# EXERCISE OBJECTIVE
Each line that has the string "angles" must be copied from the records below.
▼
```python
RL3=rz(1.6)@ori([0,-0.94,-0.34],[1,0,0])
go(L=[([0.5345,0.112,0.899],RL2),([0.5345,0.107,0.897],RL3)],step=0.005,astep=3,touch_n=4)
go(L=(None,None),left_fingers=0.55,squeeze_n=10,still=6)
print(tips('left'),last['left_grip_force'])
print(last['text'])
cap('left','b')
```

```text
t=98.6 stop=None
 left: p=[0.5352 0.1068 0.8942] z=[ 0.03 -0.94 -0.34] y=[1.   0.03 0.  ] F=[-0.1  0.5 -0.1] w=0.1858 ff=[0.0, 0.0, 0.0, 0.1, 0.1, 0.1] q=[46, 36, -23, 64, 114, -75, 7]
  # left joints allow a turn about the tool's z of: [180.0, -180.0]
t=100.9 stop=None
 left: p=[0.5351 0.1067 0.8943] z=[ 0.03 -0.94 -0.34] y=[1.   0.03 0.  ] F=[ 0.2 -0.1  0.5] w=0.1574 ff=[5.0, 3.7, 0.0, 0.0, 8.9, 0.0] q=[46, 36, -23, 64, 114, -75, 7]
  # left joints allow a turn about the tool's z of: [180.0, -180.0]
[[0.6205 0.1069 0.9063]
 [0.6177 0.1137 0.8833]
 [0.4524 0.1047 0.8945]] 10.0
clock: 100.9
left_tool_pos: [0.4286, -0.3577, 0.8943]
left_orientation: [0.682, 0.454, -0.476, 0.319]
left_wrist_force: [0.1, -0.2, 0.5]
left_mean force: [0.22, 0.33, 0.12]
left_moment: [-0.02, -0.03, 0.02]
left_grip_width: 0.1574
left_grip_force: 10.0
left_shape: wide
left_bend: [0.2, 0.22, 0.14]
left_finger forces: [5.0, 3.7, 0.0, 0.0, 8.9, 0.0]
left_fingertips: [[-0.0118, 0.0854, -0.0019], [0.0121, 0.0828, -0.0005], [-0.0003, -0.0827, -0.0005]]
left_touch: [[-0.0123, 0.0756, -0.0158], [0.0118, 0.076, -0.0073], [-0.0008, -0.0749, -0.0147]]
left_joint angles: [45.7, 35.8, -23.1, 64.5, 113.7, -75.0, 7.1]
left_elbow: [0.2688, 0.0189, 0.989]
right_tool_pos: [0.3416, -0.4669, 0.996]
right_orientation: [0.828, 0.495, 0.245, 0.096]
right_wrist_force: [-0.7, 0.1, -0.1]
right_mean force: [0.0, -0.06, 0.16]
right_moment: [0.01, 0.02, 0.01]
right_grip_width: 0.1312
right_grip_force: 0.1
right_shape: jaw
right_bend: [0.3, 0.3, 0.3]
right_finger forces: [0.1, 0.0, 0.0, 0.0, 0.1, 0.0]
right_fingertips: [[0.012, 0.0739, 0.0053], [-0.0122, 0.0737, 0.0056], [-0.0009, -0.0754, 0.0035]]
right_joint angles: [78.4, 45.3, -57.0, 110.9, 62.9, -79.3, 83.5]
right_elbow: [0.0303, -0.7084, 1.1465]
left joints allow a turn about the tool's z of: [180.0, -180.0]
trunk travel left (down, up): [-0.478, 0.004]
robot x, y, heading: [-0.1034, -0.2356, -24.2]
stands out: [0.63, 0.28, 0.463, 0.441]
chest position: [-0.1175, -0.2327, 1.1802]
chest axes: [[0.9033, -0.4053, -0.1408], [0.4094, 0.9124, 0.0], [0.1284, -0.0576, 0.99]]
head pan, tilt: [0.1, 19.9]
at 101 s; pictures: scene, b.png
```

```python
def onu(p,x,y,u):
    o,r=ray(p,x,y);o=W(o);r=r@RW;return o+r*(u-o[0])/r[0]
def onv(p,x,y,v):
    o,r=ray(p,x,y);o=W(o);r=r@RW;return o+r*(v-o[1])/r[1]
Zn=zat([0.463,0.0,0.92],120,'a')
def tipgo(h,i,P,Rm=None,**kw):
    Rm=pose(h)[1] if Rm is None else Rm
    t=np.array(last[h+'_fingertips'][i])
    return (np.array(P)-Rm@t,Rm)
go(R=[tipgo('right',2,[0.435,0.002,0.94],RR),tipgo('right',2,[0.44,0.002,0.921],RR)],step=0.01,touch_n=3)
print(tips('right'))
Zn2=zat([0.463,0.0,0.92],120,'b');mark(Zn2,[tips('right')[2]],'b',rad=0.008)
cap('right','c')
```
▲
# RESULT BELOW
left_joint angles: [45.7, 35.8, -23.1, 64.5, 113.7, -75.0, 7.1]
right_joint angles: [78.4, 45.3, -57.0, 110.9, 62.9, -79.3, 83.5]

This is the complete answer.